I wanted to be a Didion. But somehow, in my senior year of college, I wound up a Carrie Bradshaw.
I had begun writing a column for the student newspaper in the first months of my senior year. My first article was an impassioned defense of the English department after news broke of proposed budget cuts. From there, I wrote about getting mugged abroad and affirmative action. After a bruising Halloween return to an on-and-off college fling demonstrated that, barring any sudden plot twists, I would graduate without experiencing a college boyfriend, I wrote an article exploring my real, self-flagellating grief at my realization. It was not my best-written or best-argued piece, but I wrote it to exorcise my feelings. My emotional constitution is such that when I can turn pain or humiliation into material it releases some of its hold on me. Even lying distraught on the floor of my best friend’s dorm room, I thought, “Here’s some material.”
With this piece, my column took off. Many of the accomplished young women on our small campus felt the way I did: insecure about failing to acquire such a hallmark of the college experience and then doubly insecure about the vacuity this want implied. We were ashamed to want male validation and love, even as our fear of being too intellectually superficial, too feminine, was configured again along masculine lines.
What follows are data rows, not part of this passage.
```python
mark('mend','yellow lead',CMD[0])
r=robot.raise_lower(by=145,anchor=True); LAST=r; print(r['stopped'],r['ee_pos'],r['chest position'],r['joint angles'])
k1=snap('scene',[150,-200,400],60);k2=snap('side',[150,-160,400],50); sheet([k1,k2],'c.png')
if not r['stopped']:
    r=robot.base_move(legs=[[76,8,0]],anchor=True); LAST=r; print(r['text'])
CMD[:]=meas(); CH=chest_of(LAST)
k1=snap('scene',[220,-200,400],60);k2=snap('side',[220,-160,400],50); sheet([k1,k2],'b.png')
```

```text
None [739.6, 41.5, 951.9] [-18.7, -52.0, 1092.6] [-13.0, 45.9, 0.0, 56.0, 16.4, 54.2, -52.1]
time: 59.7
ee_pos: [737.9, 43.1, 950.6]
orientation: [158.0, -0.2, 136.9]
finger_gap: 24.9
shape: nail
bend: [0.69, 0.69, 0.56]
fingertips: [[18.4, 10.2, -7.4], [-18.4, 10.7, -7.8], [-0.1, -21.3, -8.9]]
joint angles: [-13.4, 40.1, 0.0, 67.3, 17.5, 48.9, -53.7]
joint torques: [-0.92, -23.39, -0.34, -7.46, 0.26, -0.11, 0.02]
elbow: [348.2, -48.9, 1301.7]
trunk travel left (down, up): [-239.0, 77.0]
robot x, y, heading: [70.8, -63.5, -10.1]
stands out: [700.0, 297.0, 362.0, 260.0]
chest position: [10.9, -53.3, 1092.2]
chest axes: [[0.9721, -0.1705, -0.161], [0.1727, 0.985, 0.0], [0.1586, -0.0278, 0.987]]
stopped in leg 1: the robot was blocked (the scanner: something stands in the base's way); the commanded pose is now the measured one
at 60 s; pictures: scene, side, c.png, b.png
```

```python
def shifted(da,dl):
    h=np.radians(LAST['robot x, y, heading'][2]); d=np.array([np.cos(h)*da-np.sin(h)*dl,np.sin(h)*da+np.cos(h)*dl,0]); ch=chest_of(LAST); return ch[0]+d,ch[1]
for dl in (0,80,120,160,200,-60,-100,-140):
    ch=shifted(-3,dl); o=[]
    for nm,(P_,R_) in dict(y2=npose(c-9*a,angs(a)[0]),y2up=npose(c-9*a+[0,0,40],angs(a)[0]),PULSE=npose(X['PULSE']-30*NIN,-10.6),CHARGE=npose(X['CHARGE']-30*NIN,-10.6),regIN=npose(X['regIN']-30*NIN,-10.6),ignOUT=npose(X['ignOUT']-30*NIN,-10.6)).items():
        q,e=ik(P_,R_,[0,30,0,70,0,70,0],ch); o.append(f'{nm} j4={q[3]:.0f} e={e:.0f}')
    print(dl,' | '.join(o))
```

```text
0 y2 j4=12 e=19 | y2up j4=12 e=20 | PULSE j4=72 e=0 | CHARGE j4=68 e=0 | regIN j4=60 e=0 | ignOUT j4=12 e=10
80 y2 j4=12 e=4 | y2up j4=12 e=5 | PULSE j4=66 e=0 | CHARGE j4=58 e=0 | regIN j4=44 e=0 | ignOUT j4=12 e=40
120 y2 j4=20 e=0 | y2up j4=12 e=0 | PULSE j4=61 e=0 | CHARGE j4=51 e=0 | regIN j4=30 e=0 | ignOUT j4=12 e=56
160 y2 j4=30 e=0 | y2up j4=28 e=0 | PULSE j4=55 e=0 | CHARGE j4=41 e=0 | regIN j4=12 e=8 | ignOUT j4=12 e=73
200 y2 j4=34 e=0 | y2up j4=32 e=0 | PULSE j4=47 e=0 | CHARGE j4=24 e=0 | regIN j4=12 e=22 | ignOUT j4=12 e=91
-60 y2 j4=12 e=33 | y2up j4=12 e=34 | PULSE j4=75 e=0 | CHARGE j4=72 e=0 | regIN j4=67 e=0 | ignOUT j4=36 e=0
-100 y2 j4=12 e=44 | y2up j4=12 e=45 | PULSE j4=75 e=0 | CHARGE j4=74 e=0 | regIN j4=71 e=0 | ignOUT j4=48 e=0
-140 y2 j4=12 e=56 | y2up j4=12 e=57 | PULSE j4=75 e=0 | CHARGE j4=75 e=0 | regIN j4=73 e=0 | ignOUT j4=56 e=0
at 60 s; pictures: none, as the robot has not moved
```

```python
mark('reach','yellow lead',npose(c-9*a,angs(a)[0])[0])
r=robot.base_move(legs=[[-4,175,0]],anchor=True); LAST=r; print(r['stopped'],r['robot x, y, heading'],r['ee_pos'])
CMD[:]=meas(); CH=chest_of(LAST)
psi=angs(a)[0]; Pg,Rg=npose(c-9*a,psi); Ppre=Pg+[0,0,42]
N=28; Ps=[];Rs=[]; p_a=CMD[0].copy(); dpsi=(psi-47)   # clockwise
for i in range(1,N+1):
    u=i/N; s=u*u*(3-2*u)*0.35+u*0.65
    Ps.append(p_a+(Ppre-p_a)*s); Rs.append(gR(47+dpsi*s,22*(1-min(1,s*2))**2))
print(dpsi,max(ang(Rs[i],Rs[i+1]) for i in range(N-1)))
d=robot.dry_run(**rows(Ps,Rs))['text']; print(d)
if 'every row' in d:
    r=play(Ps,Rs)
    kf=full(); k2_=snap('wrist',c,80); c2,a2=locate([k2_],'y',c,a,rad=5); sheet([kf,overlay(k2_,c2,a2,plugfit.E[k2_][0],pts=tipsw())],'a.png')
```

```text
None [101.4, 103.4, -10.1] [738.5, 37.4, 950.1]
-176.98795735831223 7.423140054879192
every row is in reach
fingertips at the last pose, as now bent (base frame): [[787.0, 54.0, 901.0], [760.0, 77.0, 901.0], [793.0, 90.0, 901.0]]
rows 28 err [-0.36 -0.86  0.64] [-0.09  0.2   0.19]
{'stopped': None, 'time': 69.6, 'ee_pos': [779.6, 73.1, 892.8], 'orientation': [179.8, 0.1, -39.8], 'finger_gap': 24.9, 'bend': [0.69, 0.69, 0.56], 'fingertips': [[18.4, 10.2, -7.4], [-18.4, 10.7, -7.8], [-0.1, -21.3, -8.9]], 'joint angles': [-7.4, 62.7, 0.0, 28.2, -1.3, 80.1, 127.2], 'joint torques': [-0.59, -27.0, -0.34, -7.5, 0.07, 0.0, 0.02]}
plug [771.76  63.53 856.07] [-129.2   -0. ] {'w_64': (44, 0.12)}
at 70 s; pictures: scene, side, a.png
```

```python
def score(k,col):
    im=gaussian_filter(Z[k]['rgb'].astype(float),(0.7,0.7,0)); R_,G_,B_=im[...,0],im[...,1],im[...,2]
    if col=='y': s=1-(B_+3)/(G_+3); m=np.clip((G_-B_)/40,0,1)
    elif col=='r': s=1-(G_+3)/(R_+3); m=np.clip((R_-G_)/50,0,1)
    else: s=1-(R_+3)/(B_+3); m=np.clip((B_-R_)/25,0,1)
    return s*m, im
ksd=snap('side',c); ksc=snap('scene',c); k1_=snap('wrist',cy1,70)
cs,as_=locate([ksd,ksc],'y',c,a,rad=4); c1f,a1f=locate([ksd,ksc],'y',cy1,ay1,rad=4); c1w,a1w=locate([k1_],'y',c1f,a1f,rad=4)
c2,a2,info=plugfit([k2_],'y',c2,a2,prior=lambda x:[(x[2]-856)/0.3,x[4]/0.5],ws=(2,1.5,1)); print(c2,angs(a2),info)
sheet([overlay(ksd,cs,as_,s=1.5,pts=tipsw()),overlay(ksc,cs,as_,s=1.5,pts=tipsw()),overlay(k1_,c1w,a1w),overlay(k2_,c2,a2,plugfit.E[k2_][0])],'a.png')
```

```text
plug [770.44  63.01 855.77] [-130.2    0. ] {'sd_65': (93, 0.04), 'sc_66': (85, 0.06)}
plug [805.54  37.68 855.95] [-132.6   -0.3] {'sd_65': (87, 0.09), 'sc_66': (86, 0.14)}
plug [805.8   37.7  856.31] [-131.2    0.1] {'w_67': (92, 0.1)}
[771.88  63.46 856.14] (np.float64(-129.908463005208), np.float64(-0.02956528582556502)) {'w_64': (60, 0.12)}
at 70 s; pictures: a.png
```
After the article was published, my DMs were flooded with enthusiastic praise. Young women came up to me in the library and the local bar; when men approached me, it thrilled me doubly. Here was affirmation that I was a real writer. Next, I wrote about SSRIs, the Western literary canon, and tried to make an argument for the economic cost of body image on female professional advancement.
Then I wrote about a class I took on porn. It was the first such course in the College’s history. Drawing on my course readings, I argued that porn’s potency as an ideological force demanded we discuss it seriously. Over the course of my drafting, I came to believe it was some of my sharpest writing, but I still needed an ending. Naively, I decided to write about a nude project I did as a freshman where I set out to explore the tension between objectification and empowerment by writing the contradictory ways I felt about my body (for example, cellulite on my thighs) on my body in black marker. Then a friend of mine took pictures of me posed in various positions that sought to articulate that tension between objectification and empowerment.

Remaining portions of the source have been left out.